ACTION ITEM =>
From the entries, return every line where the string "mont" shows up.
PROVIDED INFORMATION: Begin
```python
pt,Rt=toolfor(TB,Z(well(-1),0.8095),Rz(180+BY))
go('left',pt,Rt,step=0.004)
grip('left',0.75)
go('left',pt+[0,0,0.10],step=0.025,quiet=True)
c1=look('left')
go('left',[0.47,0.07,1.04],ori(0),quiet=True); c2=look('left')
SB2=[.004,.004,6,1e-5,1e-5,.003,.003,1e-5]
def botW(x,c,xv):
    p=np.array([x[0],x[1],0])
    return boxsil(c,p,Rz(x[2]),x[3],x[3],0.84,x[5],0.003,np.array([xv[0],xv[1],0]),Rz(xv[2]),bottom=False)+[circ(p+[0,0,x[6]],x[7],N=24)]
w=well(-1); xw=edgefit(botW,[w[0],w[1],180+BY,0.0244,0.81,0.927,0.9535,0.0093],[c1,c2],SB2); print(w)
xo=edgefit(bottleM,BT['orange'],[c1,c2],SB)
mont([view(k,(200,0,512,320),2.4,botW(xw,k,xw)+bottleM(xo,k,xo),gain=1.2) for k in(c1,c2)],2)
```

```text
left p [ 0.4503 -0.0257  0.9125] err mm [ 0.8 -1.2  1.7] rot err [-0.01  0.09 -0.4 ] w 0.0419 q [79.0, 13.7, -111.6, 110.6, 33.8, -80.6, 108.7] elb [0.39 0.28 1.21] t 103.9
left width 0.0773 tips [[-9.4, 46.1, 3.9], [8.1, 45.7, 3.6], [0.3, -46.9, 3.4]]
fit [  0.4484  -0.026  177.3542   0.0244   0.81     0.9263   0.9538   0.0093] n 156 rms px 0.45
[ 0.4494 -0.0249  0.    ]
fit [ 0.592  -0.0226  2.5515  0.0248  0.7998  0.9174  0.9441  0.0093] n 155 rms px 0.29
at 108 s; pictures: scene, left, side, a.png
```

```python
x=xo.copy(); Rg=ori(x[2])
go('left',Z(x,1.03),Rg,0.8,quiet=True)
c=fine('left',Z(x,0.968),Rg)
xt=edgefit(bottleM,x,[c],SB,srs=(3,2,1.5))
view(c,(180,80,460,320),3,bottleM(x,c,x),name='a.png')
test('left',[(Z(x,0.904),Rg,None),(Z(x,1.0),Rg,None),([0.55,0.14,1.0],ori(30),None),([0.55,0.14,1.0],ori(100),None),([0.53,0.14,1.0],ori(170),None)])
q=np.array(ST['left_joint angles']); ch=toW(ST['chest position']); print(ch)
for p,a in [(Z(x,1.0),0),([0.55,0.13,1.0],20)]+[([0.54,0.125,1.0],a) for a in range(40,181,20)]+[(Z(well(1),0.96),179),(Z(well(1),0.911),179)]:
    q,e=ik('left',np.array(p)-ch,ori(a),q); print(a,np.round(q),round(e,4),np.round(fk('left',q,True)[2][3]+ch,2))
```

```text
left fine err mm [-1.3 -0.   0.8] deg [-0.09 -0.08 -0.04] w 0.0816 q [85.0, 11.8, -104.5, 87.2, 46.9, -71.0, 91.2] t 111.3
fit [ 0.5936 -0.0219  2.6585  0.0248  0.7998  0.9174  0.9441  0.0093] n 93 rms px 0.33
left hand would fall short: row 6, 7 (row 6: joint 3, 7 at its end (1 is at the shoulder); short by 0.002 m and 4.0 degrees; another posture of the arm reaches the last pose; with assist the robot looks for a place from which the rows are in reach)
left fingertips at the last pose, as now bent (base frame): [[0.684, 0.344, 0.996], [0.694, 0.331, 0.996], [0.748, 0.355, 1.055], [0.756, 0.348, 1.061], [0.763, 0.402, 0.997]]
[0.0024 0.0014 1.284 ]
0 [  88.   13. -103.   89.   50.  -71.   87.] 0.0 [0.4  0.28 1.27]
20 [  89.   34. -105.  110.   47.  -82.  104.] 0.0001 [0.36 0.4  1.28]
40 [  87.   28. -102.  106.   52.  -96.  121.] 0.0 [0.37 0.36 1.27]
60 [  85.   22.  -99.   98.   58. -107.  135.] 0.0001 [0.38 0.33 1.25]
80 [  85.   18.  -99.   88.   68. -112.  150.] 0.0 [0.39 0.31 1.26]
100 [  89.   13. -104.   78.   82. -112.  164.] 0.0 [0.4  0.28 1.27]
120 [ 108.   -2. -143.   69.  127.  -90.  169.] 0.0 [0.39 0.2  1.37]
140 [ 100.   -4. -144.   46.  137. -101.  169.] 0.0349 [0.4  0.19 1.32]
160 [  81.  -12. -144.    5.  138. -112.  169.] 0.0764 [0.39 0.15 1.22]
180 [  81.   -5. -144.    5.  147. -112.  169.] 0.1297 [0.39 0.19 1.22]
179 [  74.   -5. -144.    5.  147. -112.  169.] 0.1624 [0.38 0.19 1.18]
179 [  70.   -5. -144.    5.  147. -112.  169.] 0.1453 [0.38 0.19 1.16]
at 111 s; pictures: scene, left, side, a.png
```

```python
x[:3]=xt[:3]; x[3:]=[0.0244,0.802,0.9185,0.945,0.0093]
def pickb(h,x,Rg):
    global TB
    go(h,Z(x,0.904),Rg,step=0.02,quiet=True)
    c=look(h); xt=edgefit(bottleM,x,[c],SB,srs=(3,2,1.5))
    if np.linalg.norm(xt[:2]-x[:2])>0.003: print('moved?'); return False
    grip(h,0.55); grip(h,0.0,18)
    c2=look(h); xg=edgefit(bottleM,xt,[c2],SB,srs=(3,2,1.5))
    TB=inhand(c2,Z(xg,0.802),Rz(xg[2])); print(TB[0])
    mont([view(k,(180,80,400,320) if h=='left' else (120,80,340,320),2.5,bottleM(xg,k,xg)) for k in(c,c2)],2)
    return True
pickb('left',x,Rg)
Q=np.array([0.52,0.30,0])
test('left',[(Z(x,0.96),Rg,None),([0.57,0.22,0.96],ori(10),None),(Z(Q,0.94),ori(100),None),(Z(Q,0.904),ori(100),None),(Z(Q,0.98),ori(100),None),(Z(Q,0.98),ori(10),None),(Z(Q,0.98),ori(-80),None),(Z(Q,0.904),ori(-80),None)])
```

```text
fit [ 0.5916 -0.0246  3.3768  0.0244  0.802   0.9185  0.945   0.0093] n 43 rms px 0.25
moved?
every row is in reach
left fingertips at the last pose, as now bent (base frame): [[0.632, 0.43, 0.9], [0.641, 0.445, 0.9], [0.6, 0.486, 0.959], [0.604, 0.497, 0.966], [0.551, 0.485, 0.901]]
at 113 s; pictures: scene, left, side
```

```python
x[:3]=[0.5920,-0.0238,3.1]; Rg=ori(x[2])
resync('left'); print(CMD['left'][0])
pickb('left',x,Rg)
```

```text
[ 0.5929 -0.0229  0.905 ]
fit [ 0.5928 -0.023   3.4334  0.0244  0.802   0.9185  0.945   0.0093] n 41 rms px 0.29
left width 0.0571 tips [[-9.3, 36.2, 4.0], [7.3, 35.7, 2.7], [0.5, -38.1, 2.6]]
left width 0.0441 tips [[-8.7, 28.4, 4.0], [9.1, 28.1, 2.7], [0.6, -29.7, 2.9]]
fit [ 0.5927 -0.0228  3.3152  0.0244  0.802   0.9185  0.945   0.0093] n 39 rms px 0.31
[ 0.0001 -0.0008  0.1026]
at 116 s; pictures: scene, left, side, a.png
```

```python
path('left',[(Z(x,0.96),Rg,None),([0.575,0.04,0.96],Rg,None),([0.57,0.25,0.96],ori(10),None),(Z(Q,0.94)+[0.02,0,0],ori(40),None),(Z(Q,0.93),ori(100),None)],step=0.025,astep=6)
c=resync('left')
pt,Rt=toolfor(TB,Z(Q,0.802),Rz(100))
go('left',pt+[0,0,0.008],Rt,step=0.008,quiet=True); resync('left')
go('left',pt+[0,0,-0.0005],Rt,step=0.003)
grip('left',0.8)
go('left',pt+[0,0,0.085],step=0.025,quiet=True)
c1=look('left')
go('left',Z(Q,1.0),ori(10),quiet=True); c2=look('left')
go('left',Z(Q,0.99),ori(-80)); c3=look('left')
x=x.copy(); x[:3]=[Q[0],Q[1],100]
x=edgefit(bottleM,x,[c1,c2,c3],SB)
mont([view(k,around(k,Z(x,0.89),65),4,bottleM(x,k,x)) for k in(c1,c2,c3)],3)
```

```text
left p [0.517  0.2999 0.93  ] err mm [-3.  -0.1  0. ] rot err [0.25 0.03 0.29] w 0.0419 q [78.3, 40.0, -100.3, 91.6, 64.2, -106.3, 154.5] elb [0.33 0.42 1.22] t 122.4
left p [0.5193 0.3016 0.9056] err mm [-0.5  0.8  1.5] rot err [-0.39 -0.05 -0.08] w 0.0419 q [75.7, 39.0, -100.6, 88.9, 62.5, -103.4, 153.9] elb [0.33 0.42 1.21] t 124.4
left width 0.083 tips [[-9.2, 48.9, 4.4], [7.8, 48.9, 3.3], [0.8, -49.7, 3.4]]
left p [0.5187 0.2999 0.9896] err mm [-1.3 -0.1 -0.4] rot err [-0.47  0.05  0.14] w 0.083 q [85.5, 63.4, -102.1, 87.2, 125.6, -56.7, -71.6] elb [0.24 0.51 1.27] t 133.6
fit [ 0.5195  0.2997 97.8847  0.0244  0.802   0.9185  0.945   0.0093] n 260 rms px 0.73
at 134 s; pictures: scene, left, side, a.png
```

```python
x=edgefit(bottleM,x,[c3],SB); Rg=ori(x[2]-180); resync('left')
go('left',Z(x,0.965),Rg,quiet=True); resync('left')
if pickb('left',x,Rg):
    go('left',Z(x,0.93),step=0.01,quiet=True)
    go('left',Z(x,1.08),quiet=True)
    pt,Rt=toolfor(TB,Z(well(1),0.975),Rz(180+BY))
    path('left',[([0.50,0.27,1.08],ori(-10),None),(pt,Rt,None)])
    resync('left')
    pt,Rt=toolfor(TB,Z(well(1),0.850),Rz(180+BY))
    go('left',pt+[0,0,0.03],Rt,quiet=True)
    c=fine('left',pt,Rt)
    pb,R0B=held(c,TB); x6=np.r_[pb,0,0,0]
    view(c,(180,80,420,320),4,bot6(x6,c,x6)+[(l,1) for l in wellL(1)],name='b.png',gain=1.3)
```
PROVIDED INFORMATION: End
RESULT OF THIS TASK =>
mont([view(k,(200,0,512,320),2.4,botW(xw,k,xw)+bottleM(xo,k,xo),gain=1.2) for k in(c1,c2)],2)
    mont([view(k,(180,80,400,320) if h=='left' else (120,80,340,320),2.5,bottleM(xg,k,xg)) for k in(c,c2)],2)
mont([view(k,around(k,Z(x,0.89),65),4,bottleM(x,k,x)) for k in(c1,c2,c3)],3)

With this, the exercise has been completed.